Raúl Gómez Jattin. Foto: Milcíades Arévalo
Pero la culpa no era suya. Fue su padre quien le inundó la mente de sueños, libros e ideas de libertad. Le enseñó a apreciar la historia, la filosofía y la geografía, sin darse cuenta del destino al que lo estaba condenando. Ahora no le quedaba más compañía que la poesía; se le fue incrustando como una plaga incontrolable que le cubría las pestañas, pasaba por su ancha frente, por las marcas de cigarrillo en sus manos hasta llegar a los pies que arrastraba por la vida. Solía decir que a los poetas les crece por la boca un árbol cuyas raíces se van enredando en el cielo, y que él fue el primero en descubrirlo.
Aquella tarde, el sol derramaba la ambrosía resplandeciente de una primavera imaginaria. Sentado sobre el muro sacó un cigarrillo que se perdió entre su bigote y se dedicó a fumar interminablemente, sumido en el silencio de las olas. La nube de humo describía sobre el aire una señal de desventura. Sintió una espantosa opresión en el pecho, asfixiante como el asma que lo asediaba de niño, pero esta vez no era una cuestión del corazón ni de los pulmones, sino de la respiración de su alma atormentada.
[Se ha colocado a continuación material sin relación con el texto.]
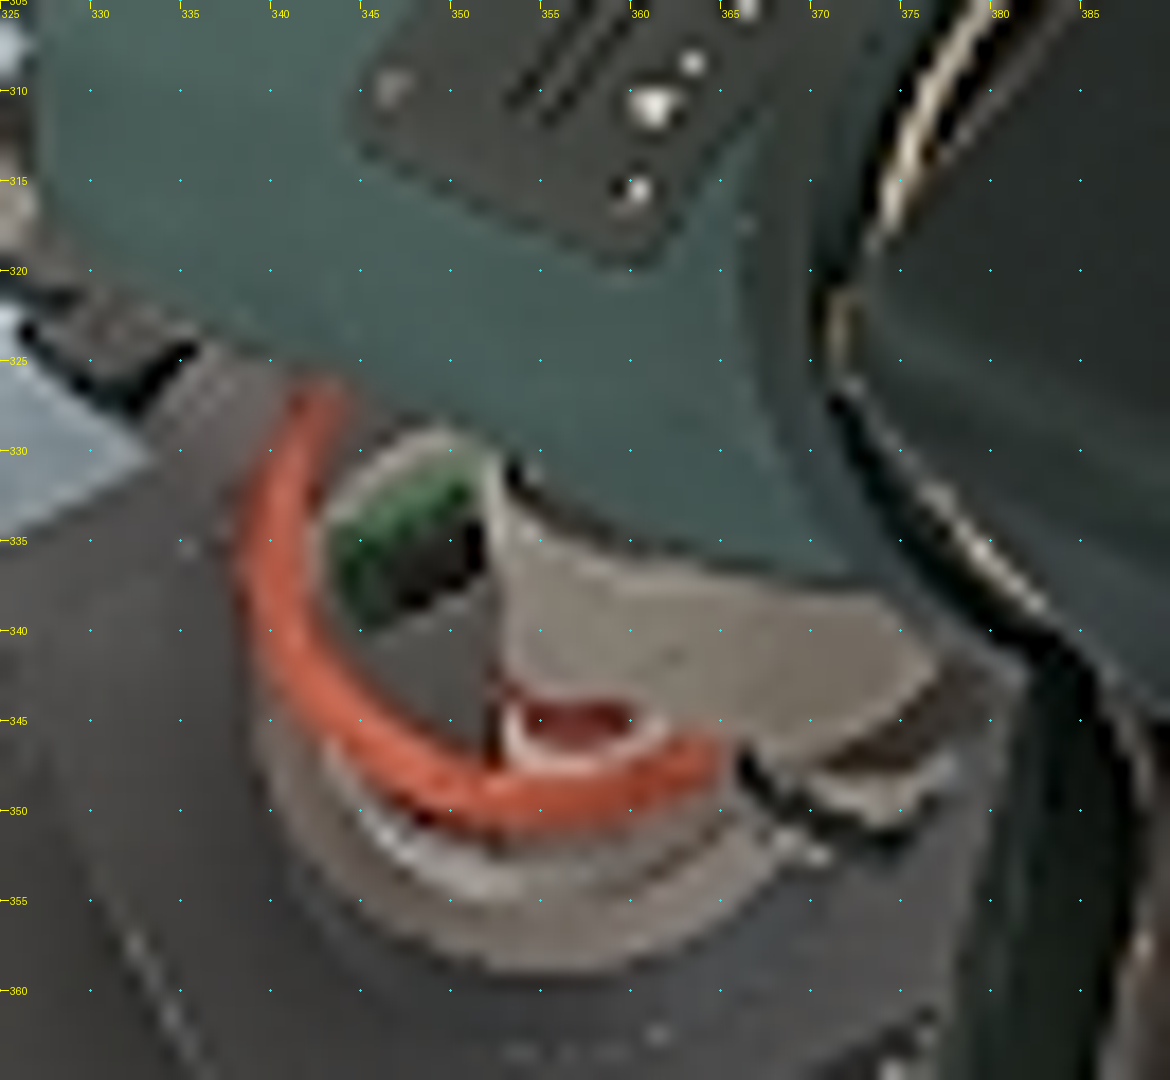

Una ráfaga de imágenes aparecieron lúcidas en su cabeza. Se vio dibujando sobre el horizonte que une el cielo y el mar en un mismo recuadro, como si hubiera sido ayer cuando su padre lo descubrió leyendo los cuentos eróticos de Las Mil y una Noches. Se perdió lo poco que quedaba de la bestia y volvió a ser el niño de su infancia: el gallo de ónix, oros y marfiles rutilantes que coronó campeón; los árboles de mamoncillo y mango que se erigían retoñantes en el patio de su casa; la baranda desde donde atisbaba la llegada de los barcos; las arrecheras eternas de los nueve años; la sangre y el toreo que su viejo le enseñó a contemplar; el Sinú que se arrastraba por el Valle hasta sus venas; el pavo real, la burra y los caracoles; el sol, el cielo azul, el viento y la brisa de su Cereté que lo vio crecer. “Juventud, divino tesoro, ¡ya te vas para no volver!”, dijo Ruben Darío.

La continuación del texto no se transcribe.